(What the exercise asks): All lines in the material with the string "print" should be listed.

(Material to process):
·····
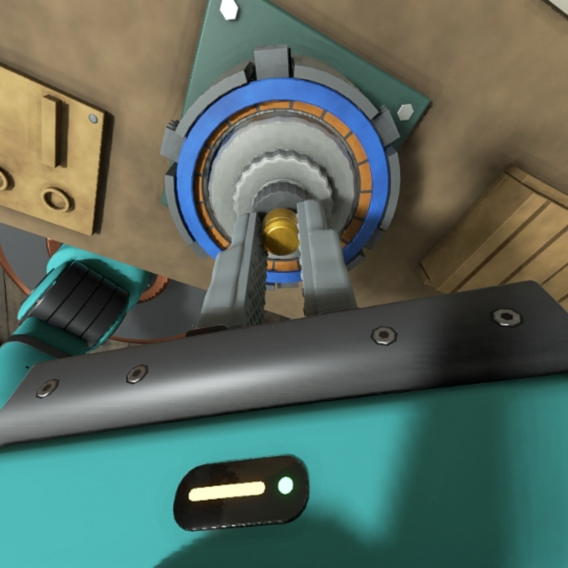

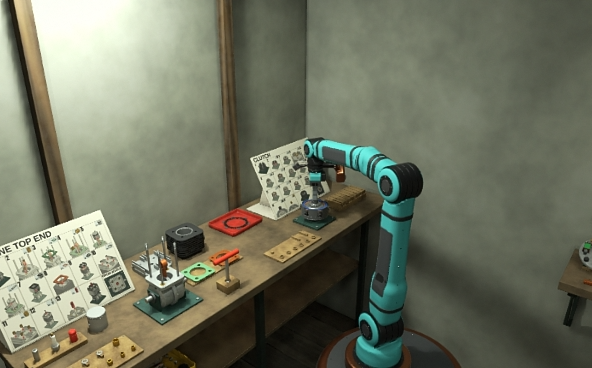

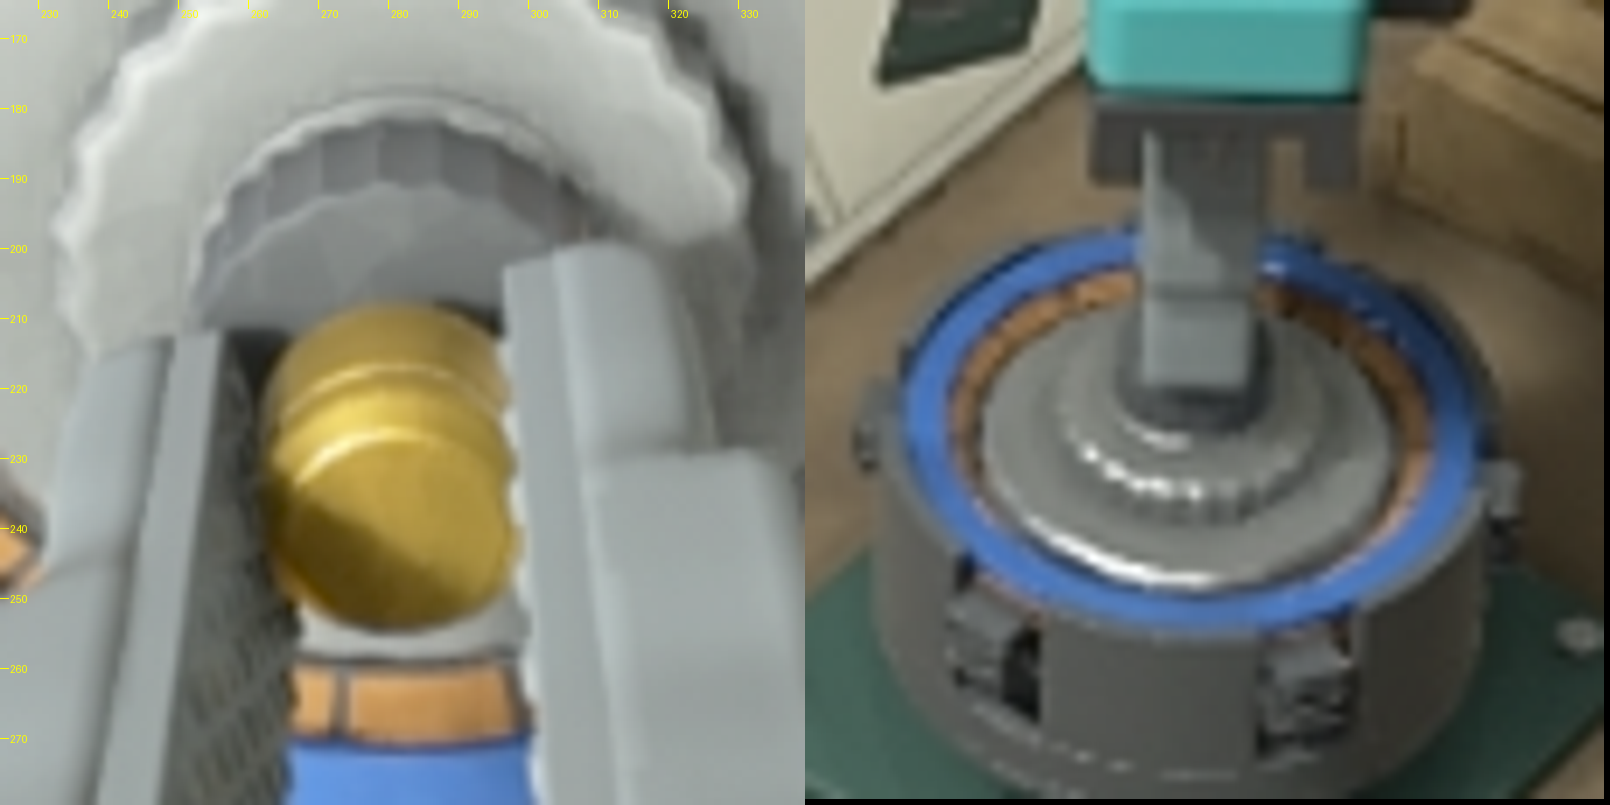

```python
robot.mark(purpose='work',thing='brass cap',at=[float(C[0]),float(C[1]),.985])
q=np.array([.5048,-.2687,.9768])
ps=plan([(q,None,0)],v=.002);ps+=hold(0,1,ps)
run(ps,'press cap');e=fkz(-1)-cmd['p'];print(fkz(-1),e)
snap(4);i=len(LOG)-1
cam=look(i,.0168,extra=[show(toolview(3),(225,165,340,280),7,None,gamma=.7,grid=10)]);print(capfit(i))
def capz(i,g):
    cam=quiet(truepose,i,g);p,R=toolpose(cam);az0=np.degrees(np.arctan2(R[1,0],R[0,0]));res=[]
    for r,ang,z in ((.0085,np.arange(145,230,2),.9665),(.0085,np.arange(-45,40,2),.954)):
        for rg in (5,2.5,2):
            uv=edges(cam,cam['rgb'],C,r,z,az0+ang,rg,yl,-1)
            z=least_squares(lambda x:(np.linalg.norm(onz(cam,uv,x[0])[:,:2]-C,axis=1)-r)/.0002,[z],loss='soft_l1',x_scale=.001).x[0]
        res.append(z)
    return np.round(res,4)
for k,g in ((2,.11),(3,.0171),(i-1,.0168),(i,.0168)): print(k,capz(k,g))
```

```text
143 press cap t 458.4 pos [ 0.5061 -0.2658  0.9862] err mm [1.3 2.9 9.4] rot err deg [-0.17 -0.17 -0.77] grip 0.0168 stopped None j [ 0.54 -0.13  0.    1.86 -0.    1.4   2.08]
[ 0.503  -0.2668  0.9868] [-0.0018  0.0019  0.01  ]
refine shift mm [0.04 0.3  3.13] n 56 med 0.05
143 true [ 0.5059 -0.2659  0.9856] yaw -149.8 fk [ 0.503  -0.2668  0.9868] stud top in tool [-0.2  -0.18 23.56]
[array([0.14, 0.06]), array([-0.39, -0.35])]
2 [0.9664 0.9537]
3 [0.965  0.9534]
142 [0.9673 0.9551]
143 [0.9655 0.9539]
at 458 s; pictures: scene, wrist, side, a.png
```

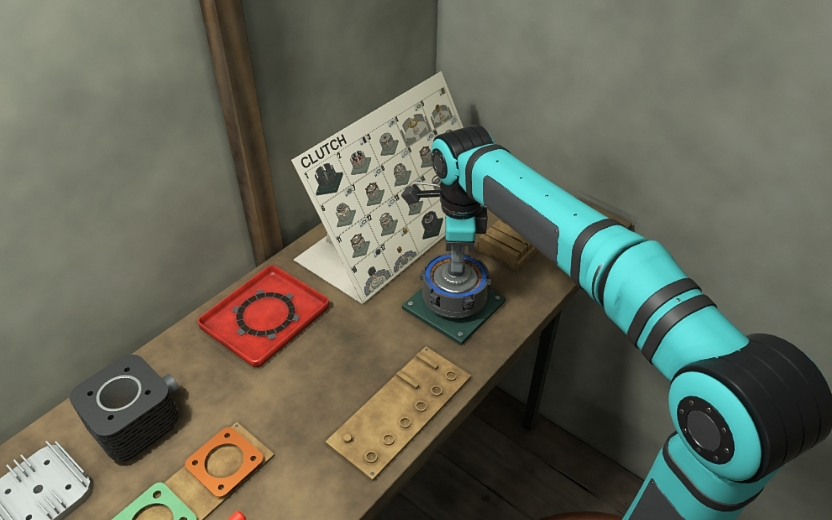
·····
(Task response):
run(ps,'press cap');e=fkz(-1)-cmd['p'];print(fkz(-1),e)
cam=look(i,.0168,extra=[show(toolview(3),(225,165,340,280),7,None,gamma=.7,grid=10)]);print(capfit(i))
for k,g in ((2,.11),(3,.0171),(i-1,.0168),(i,.0168)): print(k,capz(k,g))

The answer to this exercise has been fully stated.